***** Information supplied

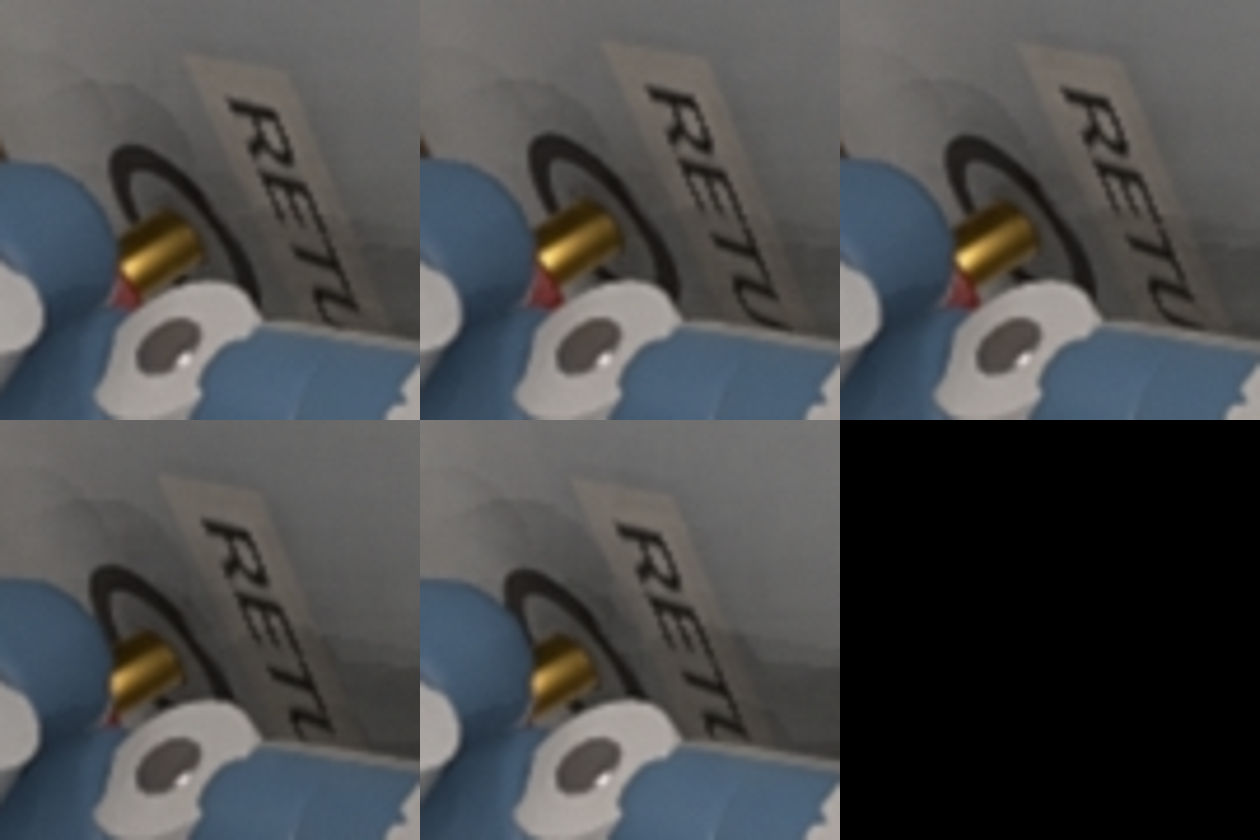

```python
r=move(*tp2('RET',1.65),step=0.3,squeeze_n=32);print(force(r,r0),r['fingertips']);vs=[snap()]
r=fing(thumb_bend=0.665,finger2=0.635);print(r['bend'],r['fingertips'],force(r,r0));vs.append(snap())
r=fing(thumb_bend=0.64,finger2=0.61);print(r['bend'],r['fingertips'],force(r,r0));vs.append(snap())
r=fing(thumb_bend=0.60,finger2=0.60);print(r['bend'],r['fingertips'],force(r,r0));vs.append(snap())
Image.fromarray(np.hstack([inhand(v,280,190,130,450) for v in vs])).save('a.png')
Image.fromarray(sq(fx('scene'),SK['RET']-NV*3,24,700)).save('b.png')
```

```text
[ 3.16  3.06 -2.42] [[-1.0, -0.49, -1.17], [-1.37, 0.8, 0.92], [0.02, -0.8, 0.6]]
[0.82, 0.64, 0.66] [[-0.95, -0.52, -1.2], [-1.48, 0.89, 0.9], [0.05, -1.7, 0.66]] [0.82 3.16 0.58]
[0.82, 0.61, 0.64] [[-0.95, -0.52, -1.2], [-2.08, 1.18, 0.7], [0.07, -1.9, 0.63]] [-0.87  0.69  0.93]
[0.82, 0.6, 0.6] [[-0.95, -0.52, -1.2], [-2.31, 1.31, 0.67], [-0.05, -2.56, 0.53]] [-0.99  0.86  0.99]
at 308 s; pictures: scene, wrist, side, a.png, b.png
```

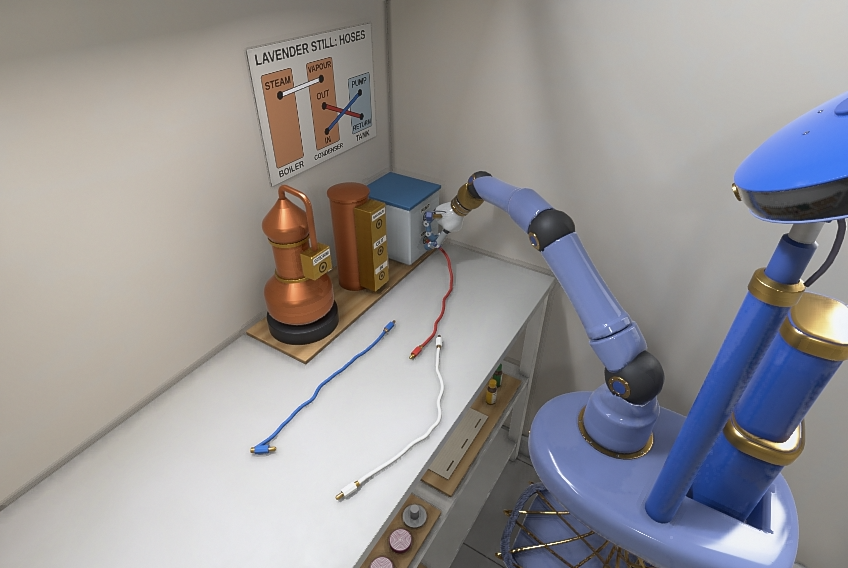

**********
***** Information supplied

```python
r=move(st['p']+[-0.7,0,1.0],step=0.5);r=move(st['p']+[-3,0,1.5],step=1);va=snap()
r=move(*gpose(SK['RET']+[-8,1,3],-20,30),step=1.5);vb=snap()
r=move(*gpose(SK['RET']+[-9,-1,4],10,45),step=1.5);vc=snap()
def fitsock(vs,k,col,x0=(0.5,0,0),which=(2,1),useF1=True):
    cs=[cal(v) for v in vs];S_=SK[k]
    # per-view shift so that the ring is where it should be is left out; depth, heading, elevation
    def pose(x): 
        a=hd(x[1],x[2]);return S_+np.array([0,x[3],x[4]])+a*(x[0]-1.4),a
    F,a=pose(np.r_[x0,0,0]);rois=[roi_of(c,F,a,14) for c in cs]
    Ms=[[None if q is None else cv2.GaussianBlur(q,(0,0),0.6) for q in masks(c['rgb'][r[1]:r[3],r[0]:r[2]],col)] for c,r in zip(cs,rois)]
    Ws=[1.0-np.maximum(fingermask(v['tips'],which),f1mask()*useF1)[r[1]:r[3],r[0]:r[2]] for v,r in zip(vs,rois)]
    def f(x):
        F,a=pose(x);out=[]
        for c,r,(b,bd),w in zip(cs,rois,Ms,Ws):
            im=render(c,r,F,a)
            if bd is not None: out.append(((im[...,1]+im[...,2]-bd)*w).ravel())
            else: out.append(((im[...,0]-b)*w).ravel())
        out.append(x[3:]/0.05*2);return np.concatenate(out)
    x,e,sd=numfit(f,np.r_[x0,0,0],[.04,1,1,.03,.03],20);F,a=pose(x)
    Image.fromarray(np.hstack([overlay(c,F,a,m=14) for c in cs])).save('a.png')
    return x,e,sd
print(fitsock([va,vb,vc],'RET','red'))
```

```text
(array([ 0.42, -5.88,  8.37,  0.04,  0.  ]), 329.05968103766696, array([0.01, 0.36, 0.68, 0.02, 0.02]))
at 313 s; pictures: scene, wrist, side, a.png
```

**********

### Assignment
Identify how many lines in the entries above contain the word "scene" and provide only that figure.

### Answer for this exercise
3